Underwater Pinhole Photography Project

Ongoing since 1997
underwater pinhole cameras and accessories, underwater pinhole photographs, ephemera

The Underwater Pinhole Photography Project brings together Donald Lawrence’s combined interest in the landscape of the ocean’s inter-tidal and sub-tidal zones and historical optical and photographic forms, in this case pinhole photography. Indicative of the way that each of Lawrence’s major bodies of work contain the elements of making and the resulting imagery, this project includes black and white, and polaroid photographs, the hand-built cameras used to take the photographs, a video, a journal, a kayak repurposed into a floating darkroom and DIY (do-it-yourself) equipment. A key aspect of Lawrence’s practice is his enduring interest in museum display, presenting objects such as equipment (innovatively adapted by Lawrence) and photographs as equally integral to the work, to be viewed together in the gallery context.

Similarly to other works in this exhibition, Romantic Commodities (1991-1993) and The Sled (1995), Lawrence merges his interest in “wilderness” camping with a critical interrogation of our relationship to nature. Focussing on his particular interest in sea-kayaking, Lawrence set out to capture intertidal sea-life from his kayak by doing away with current, technologically advanced, waterproof cameras, instead using a pinhole camera to capture his subjects with the soft focus effect of 19th Century Pictorialists and Naturalists who used early photographic and pre-photographic forms and technologies. The juxtaposition between the historical, photographic reference and the overburdened technology of the kayak underscores the mediated relationship that exists between urban and “wilderness” environments.

Unlike photographic technology that uses a complex configuration of lenses, shutters and, more recently, microchips, the pinhole camera can be as simple as a cardboard box that admits light through a small opening to capture an inverted image on the opposite side of the box. This invention is based on a principle observed by Aristotle in 350 BCE and developed during the Renaissance period into the camera obscura, another photographic form that comprises much of Lawrence’s work.

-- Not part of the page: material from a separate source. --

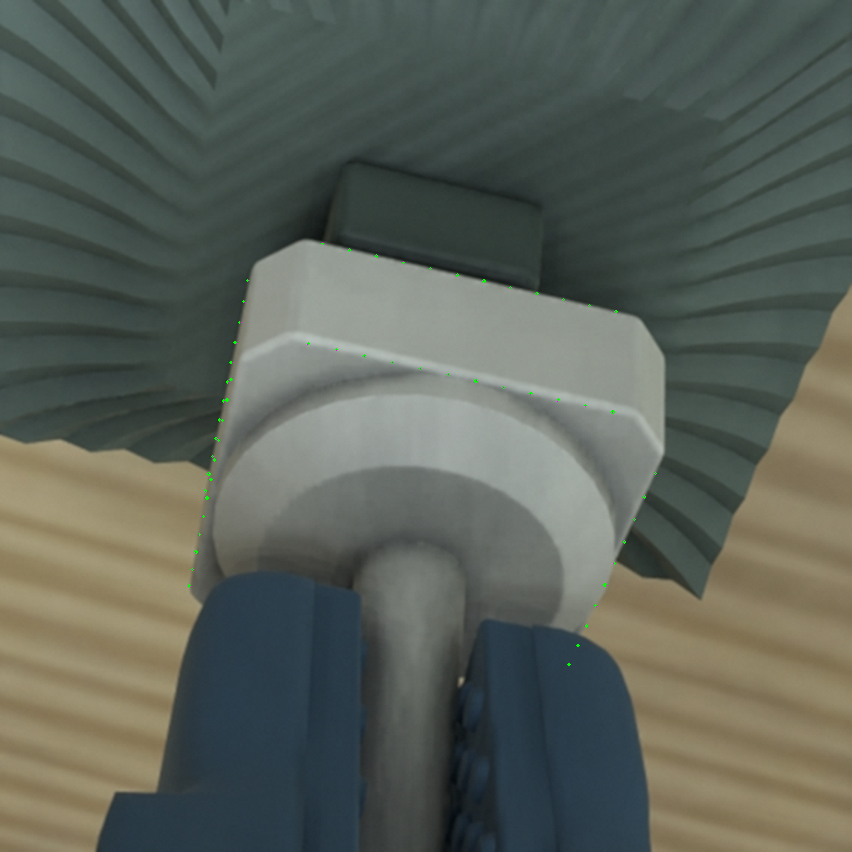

In her 2002 essay “Accumulations of Desire: The Pinhole Adventures of Donald Lawrence” included in the accompanying publication for the exhibition The Underwater Pinhole Photography Project, Katy McCormick speaks to the experimental and conceptual nature of Lawrence’s choice in medium. The title of this exhibition is gratefully borrowed from McCormick’s turn of phrase.

Pinhole photography, with its unpredictability and its experimental nature, provides many artists the perfect vehicle for investigating contemporary issues while underlining the role of photographer as explorer. Unlike single-lens reflex or large-format cameras, which allow the photographer to see what is in the viewfinder or on the ground glass, the pinhole camera forces the photographer to conceptualize or project a remote view, casting the eye adrift like some unmanned ship, into territories which cannot be physically entered.

Funding for this project has been provided through a Creation and Production grant from the Canada Council for the Arts and from Thompson Rivers University’s Scholarly Activity Fund.